Chief Burns tries to school the quizzical look on his face as he reads the text from his brother again.
Woodrow: I've finally discovered it,  the most dangerous  place on the planet.
Charlie: Should I be worried?
He settles on responding after a couple of Seconds. He shuts the phone off and places it on the table. Chief Burns tunes back into the world around him and tries to catch up on the multiple conversations taking place between his children and the rescue bots as they set up for their family camping trip. His phone buzzes before he can gain enough context to understand anything being said, drawing his attention back to it. He clicks it on and is surprised by what he finds.
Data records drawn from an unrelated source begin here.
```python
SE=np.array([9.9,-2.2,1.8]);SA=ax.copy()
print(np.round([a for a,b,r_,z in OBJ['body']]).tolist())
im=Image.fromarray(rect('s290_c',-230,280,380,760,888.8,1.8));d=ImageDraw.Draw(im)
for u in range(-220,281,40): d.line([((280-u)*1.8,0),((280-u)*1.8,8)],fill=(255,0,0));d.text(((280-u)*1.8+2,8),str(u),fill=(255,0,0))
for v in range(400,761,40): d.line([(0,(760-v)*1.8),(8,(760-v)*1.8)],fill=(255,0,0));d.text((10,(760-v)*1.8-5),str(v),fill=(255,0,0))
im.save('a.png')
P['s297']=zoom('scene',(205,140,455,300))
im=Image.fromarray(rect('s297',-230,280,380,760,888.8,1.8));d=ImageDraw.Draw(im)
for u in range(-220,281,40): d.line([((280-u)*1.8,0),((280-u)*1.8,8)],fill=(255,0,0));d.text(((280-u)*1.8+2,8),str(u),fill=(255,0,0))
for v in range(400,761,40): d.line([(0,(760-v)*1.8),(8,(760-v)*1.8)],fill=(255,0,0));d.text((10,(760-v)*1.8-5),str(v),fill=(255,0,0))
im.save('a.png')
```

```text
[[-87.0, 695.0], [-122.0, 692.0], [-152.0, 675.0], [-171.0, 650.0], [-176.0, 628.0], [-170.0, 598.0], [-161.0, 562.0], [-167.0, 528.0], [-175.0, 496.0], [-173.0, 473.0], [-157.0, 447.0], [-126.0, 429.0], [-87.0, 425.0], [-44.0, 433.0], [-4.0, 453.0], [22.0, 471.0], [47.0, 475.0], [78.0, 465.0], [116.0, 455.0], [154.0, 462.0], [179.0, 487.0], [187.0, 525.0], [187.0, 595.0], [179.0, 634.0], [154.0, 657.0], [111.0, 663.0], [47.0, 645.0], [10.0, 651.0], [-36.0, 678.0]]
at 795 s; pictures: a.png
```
Woodrow Willson Attachment: 1 Image
It usually takes Woodrow a good while to respond to text since he tends to hang around areas with little to no reception. Once, a Merry Christmas text from Woodrow hadn’t gotten through until a day before New Year's Eve. Charlie fully opens the phone to see if the photo holds any clues to his brother's quick response or his previous message. Charlie stares at the picture for a second before letting out a quiet chuckle.
“What’s funny?” Kade asks, looking up from the tent he was helping Cody set up.
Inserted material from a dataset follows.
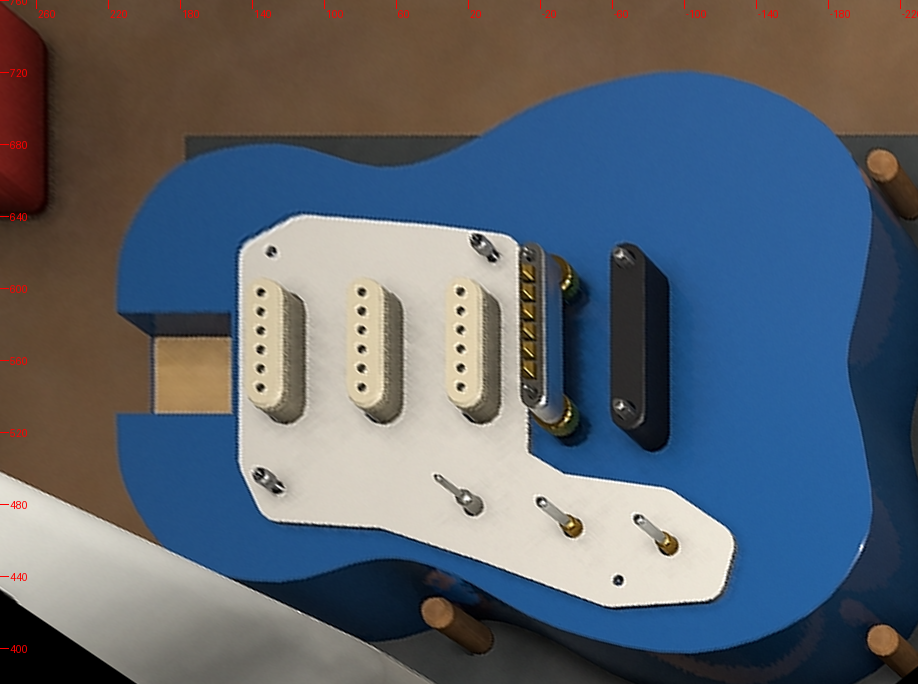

“Read the last text,” Charlie tells his eldest son as he hands him his phone. Cody cranes his neck to see the screen over his brother's shoulder when he, too, lets out a chortle.
“He’s not wrong. One of the dudes in my class at fire training’s from down south and almost got shot at one.”
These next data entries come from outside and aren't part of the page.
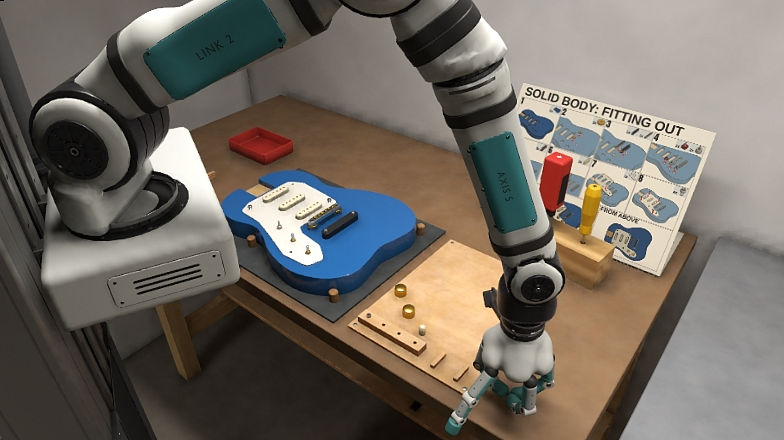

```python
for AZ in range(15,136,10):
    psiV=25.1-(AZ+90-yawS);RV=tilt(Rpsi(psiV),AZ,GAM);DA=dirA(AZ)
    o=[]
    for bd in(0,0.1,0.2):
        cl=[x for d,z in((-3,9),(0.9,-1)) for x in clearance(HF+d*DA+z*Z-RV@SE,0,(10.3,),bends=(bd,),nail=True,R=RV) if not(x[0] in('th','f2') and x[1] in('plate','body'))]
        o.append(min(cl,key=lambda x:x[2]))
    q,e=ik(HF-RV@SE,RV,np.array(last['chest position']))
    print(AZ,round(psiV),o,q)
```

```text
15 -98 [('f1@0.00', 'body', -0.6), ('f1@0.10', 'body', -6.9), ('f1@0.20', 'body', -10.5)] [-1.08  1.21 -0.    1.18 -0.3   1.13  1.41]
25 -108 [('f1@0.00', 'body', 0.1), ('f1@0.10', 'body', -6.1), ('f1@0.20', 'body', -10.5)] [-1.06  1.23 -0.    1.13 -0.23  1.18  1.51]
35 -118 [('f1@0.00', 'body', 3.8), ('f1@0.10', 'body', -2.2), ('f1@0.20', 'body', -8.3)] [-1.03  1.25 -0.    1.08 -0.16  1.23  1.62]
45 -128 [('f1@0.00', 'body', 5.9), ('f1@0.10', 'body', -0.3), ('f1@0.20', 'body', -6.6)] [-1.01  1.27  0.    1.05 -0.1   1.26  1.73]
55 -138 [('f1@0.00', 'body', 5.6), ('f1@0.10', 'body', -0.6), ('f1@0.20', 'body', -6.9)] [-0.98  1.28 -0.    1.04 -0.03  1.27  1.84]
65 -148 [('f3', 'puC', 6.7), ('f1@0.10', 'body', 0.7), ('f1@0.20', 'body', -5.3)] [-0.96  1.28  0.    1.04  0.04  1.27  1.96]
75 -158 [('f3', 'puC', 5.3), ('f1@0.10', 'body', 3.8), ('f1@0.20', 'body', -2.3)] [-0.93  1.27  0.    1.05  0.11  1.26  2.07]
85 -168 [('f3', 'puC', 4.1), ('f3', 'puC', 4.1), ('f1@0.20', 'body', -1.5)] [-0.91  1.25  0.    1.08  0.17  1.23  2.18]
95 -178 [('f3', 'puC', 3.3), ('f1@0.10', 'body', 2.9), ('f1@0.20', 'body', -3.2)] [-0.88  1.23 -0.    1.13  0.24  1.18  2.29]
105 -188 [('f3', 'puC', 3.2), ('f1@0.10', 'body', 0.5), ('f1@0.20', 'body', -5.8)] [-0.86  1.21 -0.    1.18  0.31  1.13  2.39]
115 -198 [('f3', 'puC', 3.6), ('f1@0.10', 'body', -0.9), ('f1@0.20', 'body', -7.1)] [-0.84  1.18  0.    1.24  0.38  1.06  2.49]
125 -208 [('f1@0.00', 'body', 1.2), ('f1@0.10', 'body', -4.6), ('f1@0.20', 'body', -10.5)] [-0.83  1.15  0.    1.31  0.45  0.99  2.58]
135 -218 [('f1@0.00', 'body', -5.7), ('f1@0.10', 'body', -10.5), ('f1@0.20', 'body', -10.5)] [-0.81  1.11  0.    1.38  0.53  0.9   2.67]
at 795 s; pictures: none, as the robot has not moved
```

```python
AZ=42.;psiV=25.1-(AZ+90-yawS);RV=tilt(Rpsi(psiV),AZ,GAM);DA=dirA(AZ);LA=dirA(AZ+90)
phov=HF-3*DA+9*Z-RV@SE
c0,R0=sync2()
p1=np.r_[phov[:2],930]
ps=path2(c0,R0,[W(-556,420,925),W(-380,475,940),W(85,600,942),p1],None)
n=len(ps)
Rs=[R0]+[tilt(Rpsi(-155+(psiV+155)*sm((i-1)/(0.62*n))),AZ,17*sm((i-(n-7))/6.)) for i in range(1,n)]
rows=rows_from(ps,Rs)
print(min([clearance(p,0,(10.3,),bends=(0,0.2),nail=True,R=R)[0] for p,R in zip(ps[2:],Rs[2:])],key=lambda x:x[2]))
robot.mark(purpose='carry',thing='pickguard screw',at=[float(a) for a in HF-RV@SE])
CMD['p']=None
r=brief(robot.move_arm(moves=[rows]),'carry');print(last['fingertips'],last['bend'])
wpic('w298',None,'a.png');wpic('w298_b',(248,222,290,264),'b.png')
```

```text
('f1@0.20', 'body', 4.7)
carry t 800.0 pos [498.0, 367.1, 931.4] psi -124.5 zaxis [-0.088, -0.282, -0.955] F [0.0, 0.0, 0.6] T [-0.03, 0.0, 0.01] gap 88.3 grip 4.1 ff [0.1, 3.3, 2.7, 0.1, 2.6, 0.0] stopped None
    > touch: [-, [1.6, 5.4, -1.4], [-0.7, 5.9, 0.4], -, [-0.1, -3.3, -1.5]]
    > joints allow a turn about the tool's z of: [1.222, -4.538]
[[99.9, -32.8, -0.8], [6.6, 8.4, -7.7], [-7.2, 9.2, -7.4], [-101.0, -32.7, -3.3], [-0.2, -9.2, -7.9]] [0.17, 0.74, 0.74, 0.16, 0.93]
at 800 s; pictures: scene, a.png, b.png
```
“I’m sorry, what?” Dani asks, looking up from the wood pile she had been turning into a fire.
“I, too, would like more context pertaining to that situation,” Chase says. By this point, everyone has dropped what they are doing and is looking at Kade intently.
“Unkle Woodrow texted Dad saying he found the most dangerous place on earth and then sent him a picture of him standing in front of a Waffle House.”
“What does a Waffle House have to do with your friend almost getting shot?” Heatwave asks.
“First of all, he wasn’t my friend; we were rivals. Second, it's a Waffle House!” Kade says.
“You can’t just say its name again and expect me to understand what you mean,” Heatwave responds.
“He almost got shot there because it’s a Waffle House. What else do you want me to say?”
“Gun violence can take place in any setting. What makes the fact that happened in a House of Waffles significant?” Chase says. “Is that a regular occurrence at these places? If so, I think the best course of action would be to remove the Waffle make in the kitchen at the fire station.”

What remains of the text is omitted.